La proposition du Parti socialiste de procéder à une baisse ciblée de la contribution sociale généralisée (CSG) sur les plus bas salaires pour augmenter le pouvoir d’achat des travailleurs, est-ce crédible ?
Tout est possible. La CSG a été introduite par Michel Rocard en 1991 pour justement faire reposer une partie du financement de la Sécurité sociale sur une assiette plus large. C’est-à-dire que ce ne sont pas les revenus du travail qui sont taxés, mais tout type de revenus, provenant d’un salaire, d’un revenu du capital ou d’une allocation. On peut très bien jouer sur les assiettes, avec des gagnants et des perdants. Tout ça, c’est de la tuyauterie.
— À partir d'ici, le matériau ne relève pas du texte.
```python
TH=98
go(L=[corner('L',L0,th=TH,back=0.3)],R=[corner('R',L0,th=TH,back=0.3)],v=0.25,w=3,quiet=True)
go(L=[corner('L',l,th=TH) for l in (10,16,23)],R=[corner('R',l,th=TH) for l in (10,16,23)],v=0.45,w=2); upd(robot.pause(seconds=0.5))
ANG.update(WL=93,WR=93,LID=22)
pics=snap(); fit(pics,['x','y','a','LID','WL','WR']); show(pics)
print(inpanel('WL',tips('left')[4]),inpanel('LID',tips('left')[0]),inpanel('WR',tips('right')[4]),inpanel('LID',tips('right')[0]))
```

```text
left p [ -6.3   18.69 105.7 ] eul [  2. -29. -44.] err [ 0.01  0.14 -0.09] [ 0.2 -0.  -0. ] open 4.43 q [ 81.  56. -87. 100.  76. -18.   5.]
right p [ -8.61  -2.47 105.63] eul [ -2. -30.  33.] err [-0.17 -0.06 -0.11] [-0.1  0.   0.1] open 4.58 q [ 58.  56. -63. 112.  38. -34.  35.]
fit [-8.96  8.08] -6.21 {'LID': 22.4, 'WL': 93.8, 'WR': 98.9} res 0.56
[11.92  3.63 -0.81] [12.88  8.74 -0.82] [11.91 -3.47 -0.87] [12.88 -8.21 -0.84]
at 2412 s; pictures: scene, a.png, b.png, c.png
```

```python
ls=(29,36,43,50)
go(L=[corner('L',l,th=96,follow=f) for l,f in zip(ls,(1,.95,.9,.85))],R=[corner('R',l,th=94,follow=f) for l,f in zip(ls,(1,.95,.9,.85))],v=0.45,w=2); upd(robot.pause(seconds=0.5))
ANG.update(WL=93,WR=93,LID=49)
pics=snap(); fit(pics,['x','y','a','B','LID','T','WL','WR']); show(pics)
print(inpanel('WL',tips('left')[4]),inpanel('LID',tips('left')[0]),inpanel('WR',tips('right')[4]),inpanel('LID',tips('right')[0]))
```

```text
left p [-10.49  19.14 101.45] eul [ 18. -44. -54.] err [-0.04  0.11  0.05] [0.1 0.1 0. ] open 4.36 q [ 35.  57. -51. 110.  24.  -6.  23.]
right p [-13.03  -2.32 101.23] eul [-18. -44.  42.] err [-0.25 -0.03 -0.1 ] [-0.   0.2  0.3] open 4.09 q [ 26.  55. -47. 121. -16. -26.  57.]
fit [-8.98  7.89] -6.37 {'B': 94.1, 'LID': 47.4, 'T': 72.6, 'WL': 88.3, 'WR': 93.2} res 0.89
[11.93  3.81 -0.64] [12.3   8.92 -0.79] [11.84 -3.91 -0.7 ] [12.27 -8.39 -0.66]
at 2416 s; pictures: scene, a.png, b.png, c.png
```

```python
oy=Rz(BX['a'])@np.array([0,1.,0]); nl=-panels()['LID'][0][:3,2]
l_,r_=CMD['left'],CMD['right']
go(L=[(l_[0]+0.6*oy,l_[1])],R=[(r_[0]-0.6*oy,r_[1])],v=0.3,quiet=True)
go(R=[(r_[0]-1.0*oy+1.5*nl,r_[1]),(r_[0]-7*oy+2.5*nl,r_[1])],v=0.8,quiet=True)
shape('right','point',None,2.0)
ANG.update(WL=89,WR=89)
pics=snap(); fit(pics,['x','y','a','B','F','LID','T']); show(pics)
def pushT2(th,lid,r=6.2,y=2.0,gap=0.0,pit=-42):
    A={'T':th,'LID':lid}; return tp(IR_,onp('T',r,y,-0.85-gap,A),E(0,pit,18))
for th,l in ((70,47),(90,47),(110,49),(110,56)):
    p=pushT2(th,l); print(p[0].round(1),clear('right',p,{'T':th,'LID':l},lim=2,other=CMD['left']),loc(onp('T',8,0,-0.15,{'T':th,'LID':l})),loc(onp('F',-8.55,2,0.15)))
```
Mais en baissant des cotisations avec pour objectif de redonner du pouvoir d’achat aux travailleurs, ce sont des recettes en moins qu’il faudra compenser ailleurs.
La très controversée taxe Zucman pourrait financer la mesure selon le PS…
Autant quand on modifie un point de CSG, on arrive à chiffrer ce que ça pourrait représenter. Mais c’est plus compliqué de faire une évaluation sur cette taxe Zucman, raison pour laquelle elle suscite bien des débats.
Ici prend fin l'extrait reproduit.